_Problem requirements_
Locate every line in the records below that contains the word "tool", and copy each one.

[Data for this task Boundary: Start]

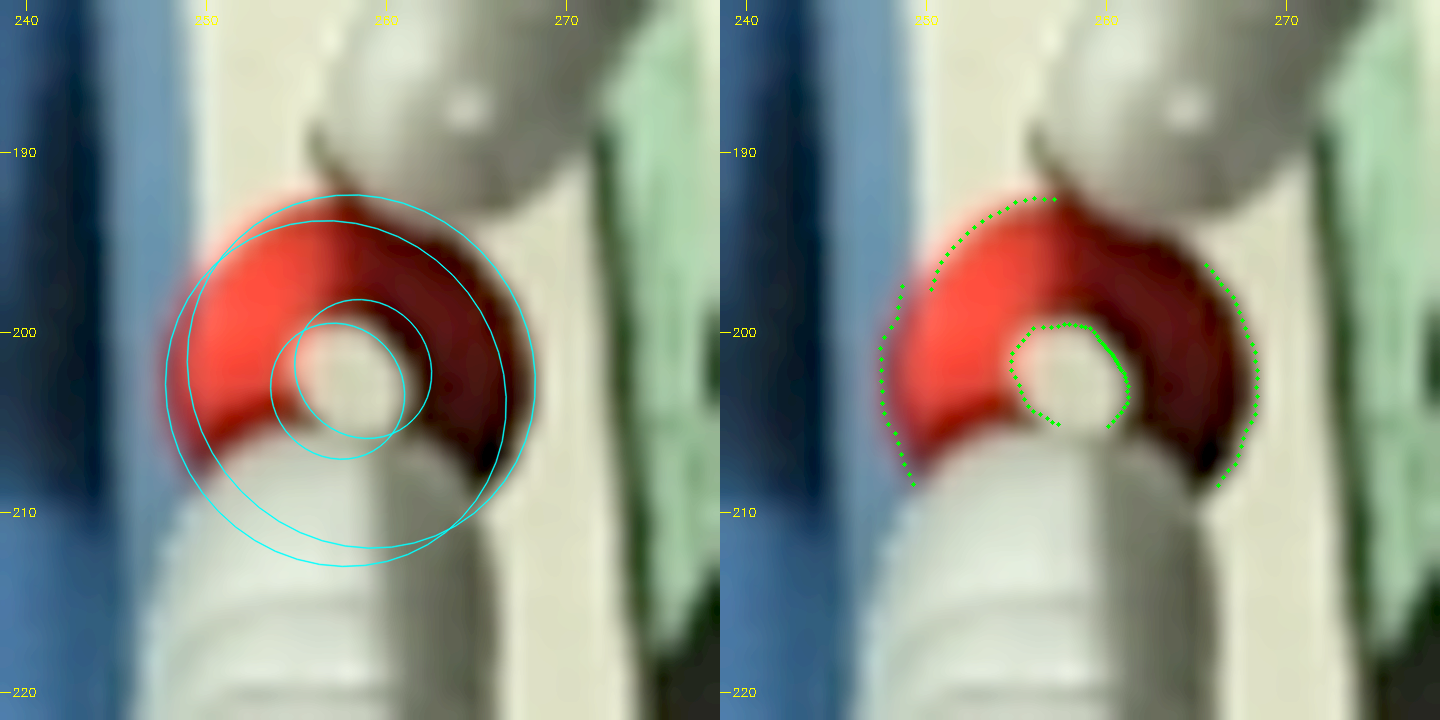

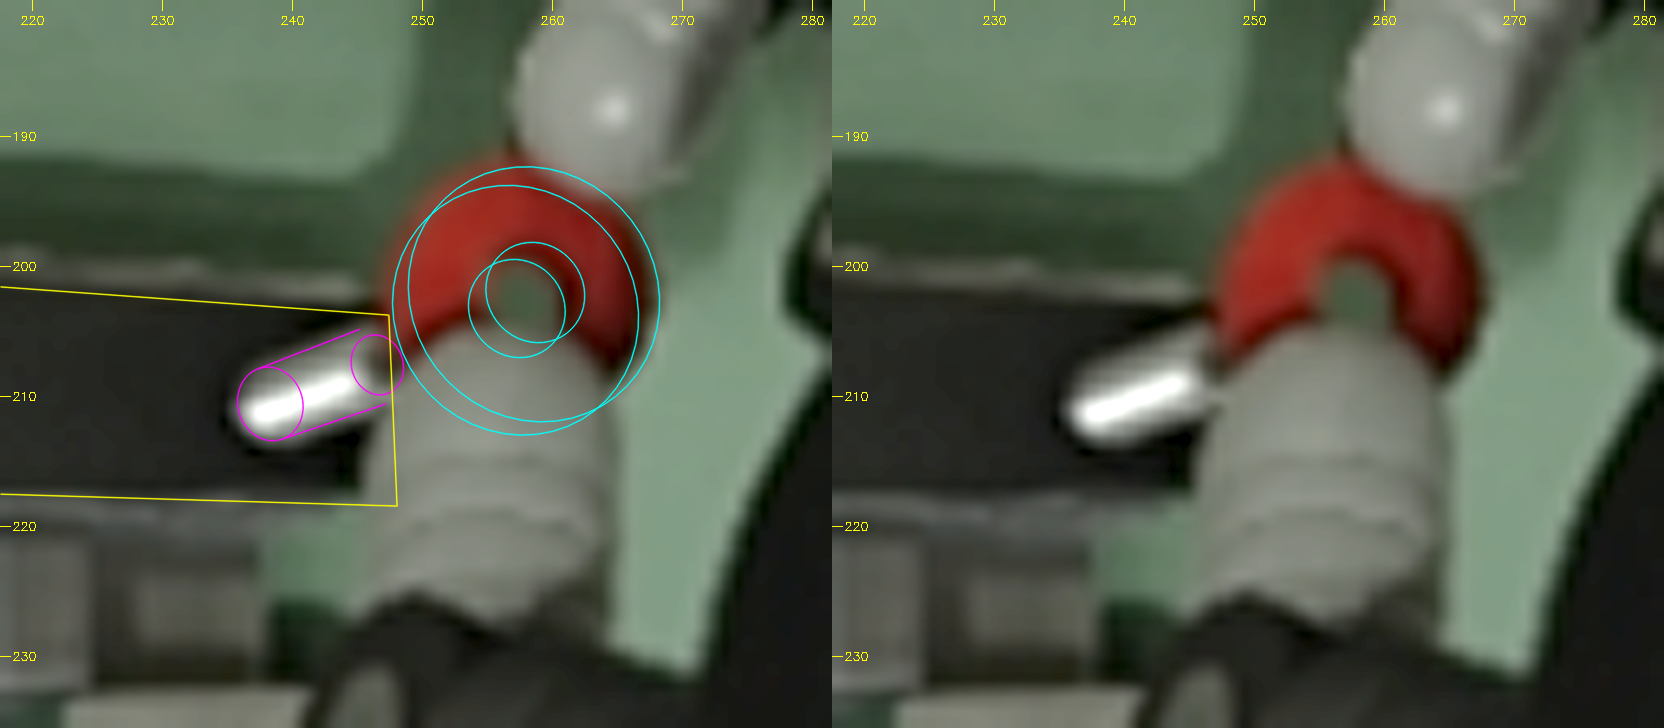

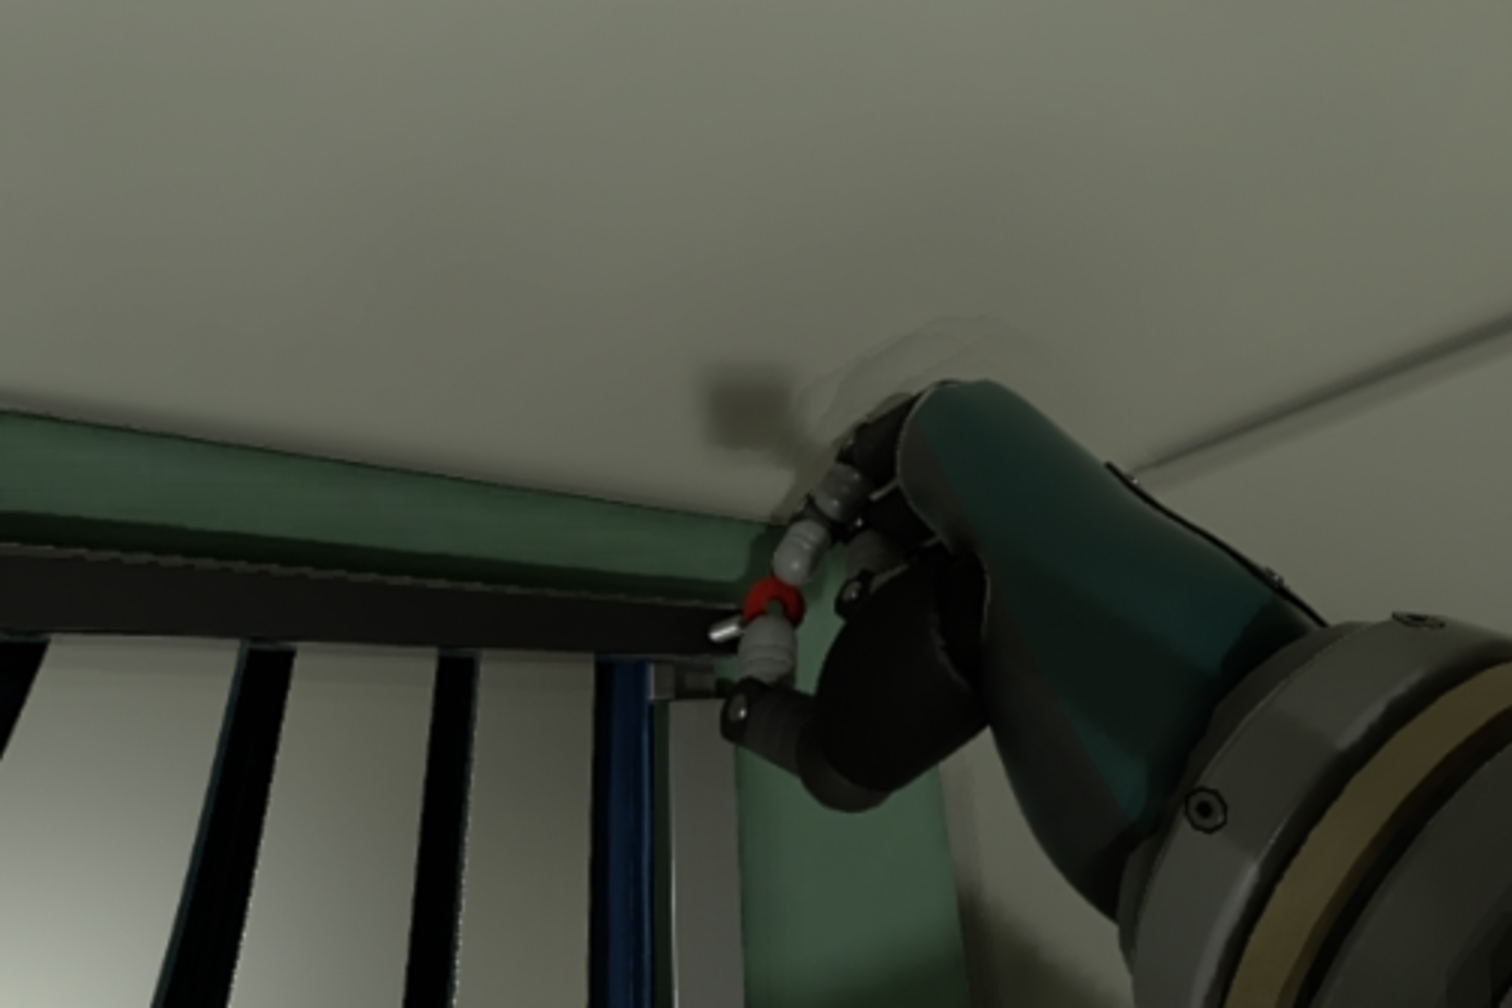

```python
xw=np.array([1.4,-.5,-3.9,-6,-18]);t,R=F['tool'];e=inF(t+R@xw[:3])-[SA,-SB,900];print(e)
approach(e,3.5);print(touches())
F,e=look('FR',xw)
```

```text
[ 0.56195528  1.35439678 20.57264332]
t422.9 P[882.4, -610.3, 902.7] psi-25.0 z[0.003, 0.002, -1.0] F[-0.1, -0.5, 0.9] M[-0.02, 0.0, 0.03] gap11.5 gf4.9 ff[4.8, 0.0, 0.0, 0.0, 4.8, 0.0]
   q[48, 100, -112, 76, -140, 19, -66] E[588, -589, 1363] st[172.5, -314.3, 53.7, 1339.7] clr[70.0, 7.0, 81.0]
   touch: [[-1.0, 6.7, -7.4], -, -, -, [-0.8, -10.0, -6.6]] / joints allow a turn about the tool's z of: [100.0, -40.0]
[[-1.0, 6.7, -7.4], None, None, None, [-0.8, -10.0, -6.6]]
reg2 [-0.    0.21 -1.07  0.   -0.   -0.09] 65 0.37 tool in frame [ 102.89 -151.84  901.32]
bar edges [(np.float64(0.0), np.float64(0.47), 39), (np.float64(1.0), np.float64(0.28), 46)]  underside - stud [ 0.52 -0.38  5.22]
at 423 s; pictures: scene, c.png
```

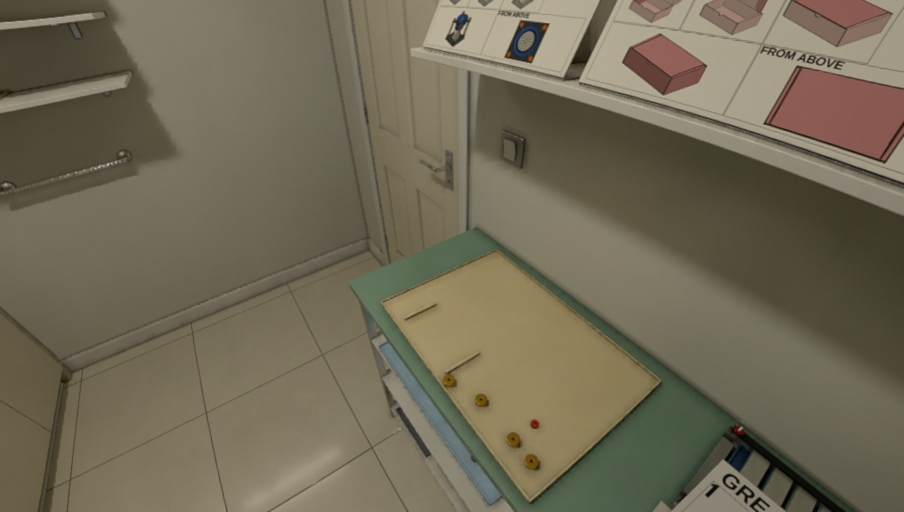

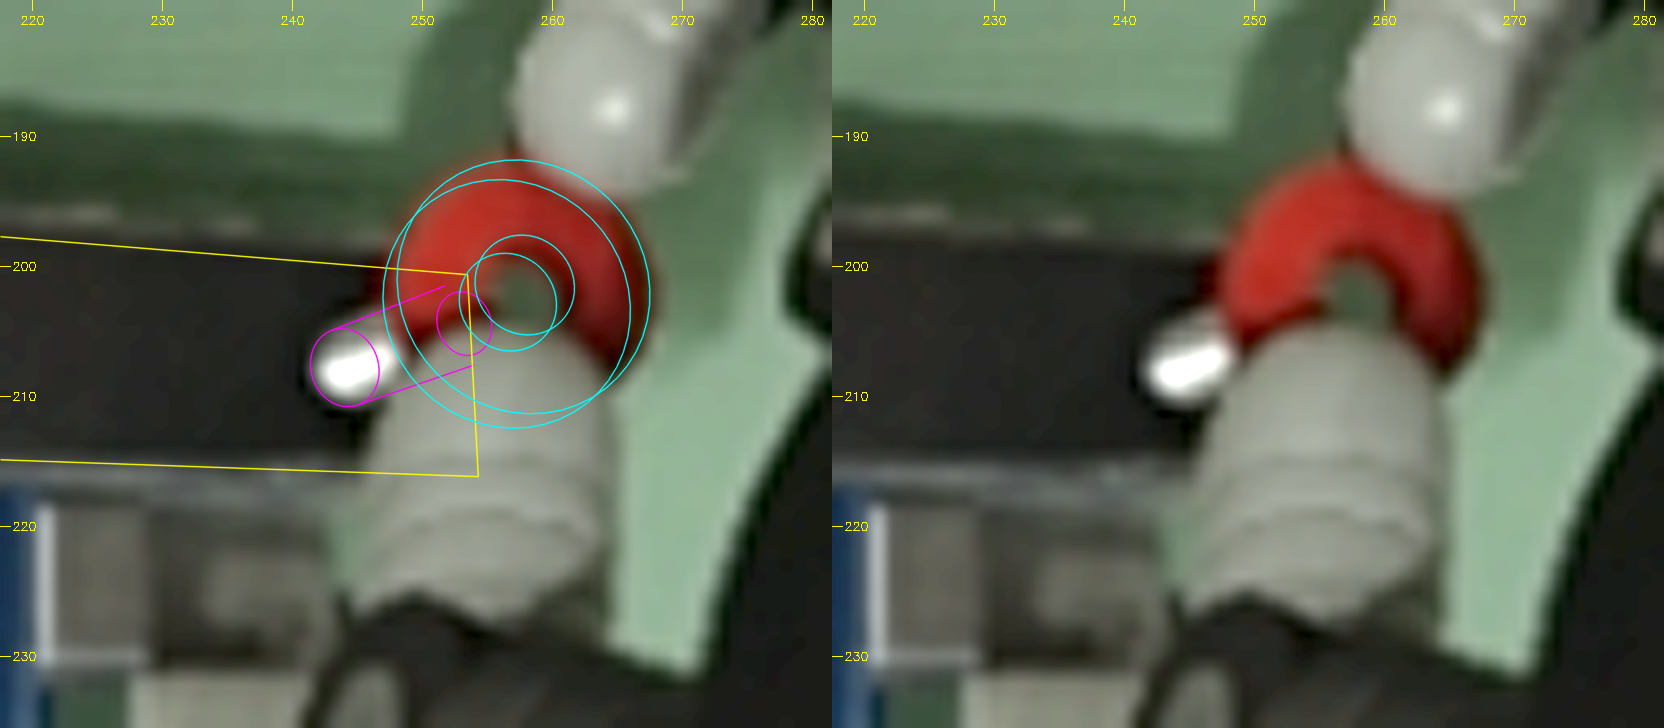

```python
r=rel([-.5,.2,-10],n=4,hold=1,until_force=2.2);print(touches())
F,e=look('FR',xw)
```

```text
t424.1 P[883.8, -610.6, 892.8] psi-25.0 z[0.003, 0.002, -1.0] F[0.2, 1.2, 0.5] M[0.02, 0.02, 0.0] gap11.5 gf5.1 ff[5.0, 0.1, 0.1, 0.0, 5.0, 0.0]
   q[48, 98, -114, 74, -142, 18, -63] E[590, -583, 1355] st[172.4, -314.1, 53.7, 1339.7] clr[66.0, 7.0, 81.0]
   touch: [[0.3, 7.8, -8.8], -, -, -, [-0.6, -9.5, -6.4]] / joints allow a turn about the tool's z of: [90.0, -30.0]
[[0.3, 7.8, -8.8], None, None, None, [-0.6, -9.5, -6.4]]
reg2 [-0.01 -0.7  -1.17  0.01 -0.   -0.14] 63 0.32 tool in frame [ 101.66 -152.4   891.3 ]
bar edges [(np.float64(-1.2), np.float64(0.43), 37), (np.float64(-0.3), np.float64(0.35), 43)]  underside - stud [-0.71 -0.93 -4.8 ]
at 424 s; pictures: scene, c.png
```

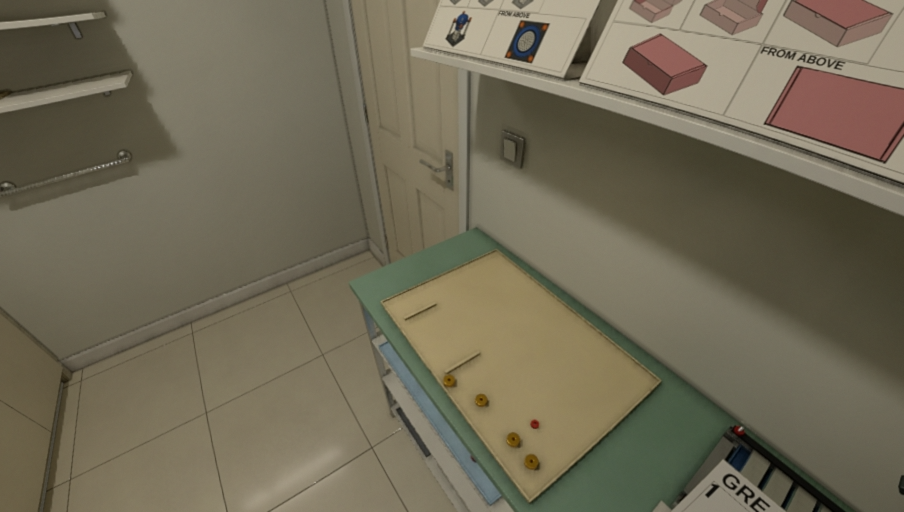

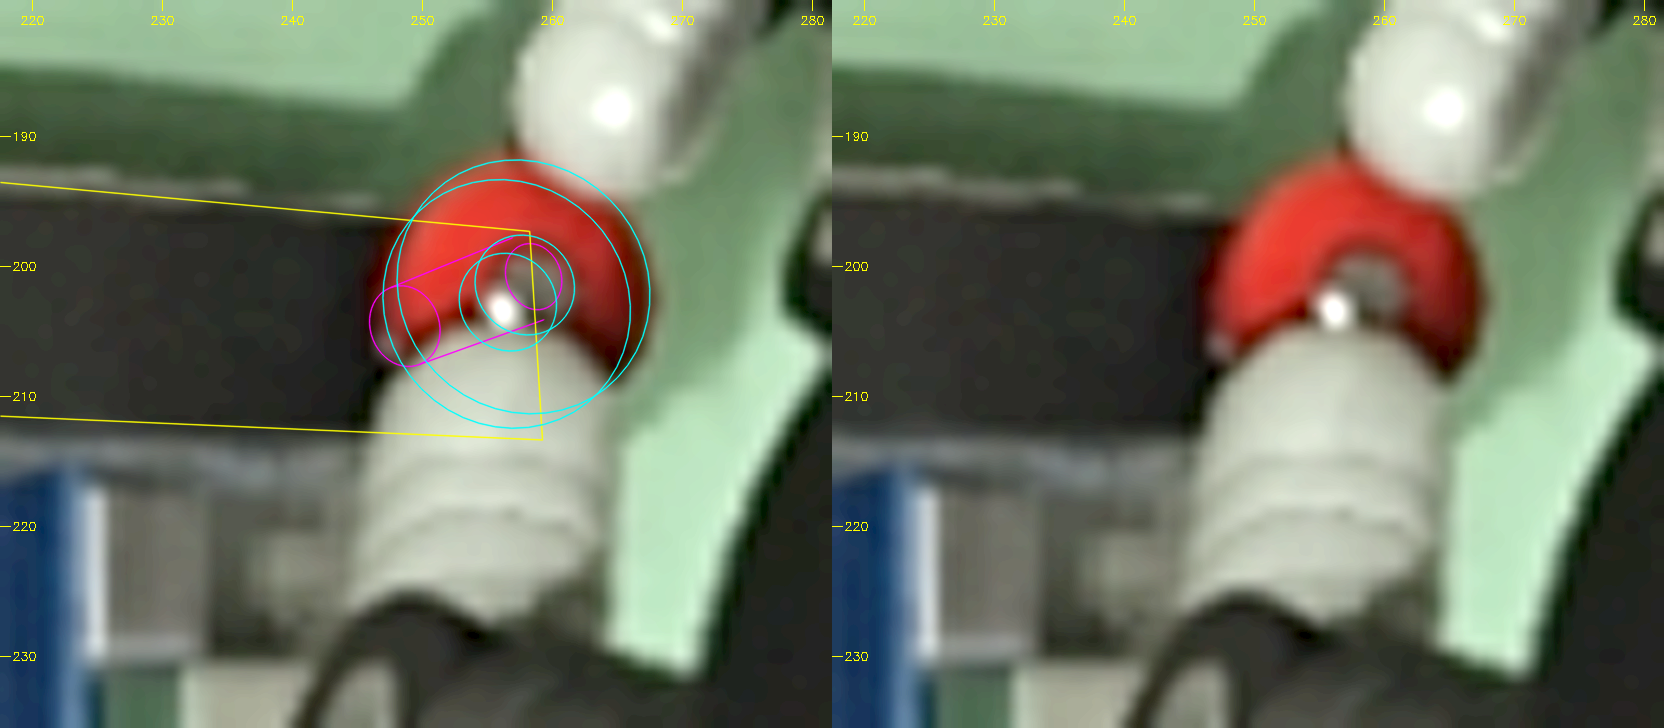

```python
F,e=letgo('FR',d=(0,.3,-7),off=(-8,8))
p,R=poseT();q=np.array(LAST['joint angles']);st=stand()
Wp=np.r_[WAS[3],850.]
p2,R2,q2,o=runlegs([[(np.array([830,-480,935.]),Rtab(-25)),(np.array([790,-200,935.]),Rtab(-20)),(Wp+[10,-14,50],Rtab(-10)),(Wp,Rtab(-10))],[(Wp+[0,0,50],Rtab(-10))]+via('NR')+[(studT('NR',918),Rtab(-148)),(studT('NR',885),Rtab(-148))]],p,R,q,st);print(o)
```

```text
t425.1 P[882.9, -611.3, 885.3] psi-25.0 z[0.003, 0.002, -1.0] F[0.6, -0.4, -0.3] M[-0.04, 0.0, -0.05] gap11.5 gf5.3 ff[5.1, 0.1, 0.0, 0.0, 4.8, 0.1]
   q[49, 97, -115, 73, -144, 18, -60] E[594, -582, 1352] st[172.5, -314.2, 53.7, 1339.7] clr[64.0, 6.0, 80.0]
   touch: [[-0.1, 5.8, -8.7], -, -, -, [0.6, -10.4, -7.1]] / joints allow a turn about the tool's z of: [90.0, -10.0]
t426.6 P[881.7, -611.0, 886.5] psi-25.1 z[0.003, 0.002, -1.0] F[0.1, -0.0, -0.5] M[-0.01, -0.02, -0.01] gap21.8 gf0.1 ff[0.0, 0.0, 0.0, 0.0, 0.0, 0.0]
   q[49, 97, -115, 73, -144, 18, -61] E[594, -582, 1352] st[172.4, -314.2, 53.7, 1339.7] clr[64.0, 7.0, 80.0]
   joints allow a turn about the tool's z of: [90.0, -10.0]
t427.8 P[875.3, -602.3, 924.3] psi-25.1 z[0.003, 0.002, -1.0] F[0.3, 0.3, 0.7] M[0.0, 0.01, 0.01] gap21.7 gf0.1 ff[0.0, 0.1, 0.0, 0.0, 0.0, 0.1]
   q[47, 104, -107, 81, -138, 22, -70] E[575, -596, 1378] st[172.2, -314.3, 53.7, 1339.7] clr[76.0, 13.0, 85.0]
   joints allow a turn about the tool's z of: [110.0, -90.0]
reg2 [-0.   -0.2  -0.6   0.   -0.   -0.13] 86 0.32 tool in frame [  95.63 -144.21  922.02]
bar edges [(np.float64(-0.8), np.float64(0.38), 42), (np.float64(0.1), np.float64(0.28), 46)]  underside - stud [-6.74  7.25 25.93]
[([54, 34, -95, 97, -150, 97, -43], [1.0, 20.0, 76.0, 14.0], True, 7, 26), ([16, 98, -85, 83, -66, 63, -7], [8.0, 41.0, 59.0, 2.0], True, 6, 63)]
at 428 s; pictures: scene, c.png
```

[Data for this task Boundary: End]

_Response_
xw=np.array([1.4,-.5,-3.9,-6,-18]);t,R=F['tool'];e=inF(t+R@xw[:3])-[SA,-SB,900];print(e)
   touch: [[-1.0, 6.7, -7.4], -, -, -, [-0.8, -10.0, -6.6]] / joints allow a turn about the tool's z of: [100.0, -40.0]
reg2 [-0.    0.21 -1.07  0.   -0.   -0.09] 65 0.37 tool in frame [ 102.89 -151.84  901.32]
   touch: [[0.3, 7.8, -8.8], -, -, -, [-0.6, -9.5, -6.4]] / joints allow a turn about the tool's z of: [90.0, -30.0]
reg2 [-0.01 -0.7  -1.17  0.01 -0.   -0.14] 63 0.32 tool in frame [ 101.66 -152.4   891.3 ]
   touch: [[-0.1, 5.8, -8.7], -, -, -, [0.6, -10.4, -7.1]] / joints allow a turn about the tool's z of: [90.0, -10.0]
   joints allow a turn about the tool's z of: [90.0, -10.0]
   joints allow a turn about the tool's z of: [110.0, -90.0]
reg2 [-0.   -0.2  -0.6   0.   -0.   -0.13] 86 0.32 tool in frame [  95.63 -144.21  922.02]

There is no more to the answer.